The self-propelled motion of bionic fish finally reaches the quasi-steady state, the thrust and the resistance are in equilibrium, and the swimming velocity is slightly fluctuating at the critical velocity. Frequency has the most significant effect on velocity of the quasi-steady state of bionic fish, followed by the inflow velocity and wavelength, and the head fluctuation amplitude has the weakest effect. The increase in frequency will improve the thrust and explosive power of bionic fish and reduce the launch time. The wavelength affects the structure of the wake vortex of bionic fish, and the wake vortex gradually increases as the wavelength increases. Moreover, it has superior swimming performance when the wavelength is close to the body length. The increase of head fluctuation amplitude will improve body flexibility and tail wave amplitude, and the direction of the pressure distribution gradient around the body will also change accordingly. In addition, the head fluctuation amplitude has the most obvious effect on St and peak acceleration. When A/L is around 0.2, a superior swimming effect can be obtained.

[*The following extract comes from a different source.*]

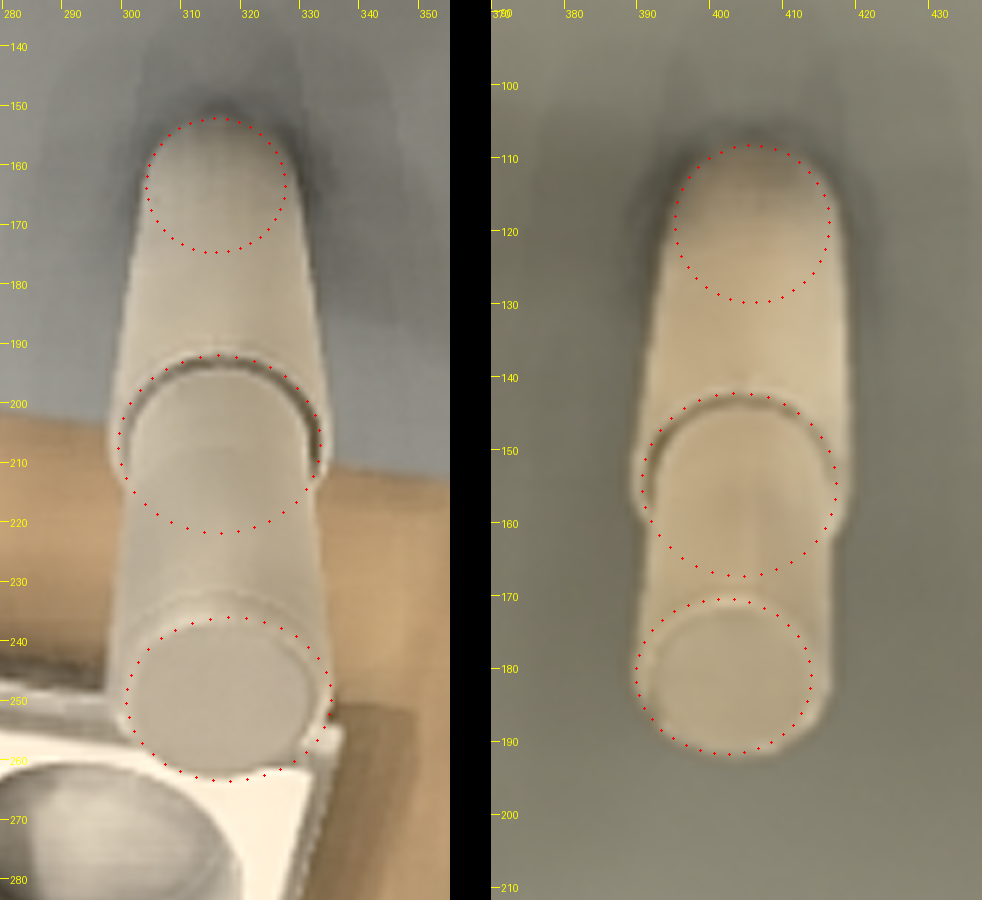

In summary, the wavelength should be set close to the body length when bionic fish swims, with the head wave amplitude and tail wave amplitude being approximately 3% and 20% of the body length, respectively. Sufficient power can be obtained when fluctuating at high frequencies within a reasonable range. If all parameters are consistent, quasi-steady state is reached earlier in counter-flow than in down-flow conditions. However, faster quasi-steady state velocity can be achieved in down-flow conditions.

The MLP prediction model constructed in this paper has high accuracy and strong generalization ability, and the average prediction error is within 3%. The combination of CFD and machine learning can be applied to scientific research and practical engineering. The accuracy of the numerical simulation results is crucial, and the precision of the data affects the accuracy and generalization ability of the prediction model. In order to avoid the accumulation of errors, the accuracy of numerical simulation should be improved as much as possible. However, a simplified fish model is adopted in this paper, and only a two-dimensional numerical simulation is performed. It is a limitation of this paper. In the future, we will extend this strategy to three-dimensional and cluster simulations to obtain more abundant research results. Furthermore, the accuracy and ability of the proposed strategy will further get verification under a much more realistic configuration than the current NACA airfoil.

Acknowledgments

We are very grateful to the experts of the China Graduate Electronics Design Contest for their guidance.

Disclosure statement

The authors declare that they have no known competing financial interests or personal relationships that could have appeared to influence the work reported in this paper.

Correction Statement

This article has been republished with minor changes. These changes do not impact the academic content of the article.

Additional information

Funding

This work was supported by the National Key Research and Development Program of China Grant number 2016YFC0301400 and the National Natural Science Foundation of China Grant number 51379198.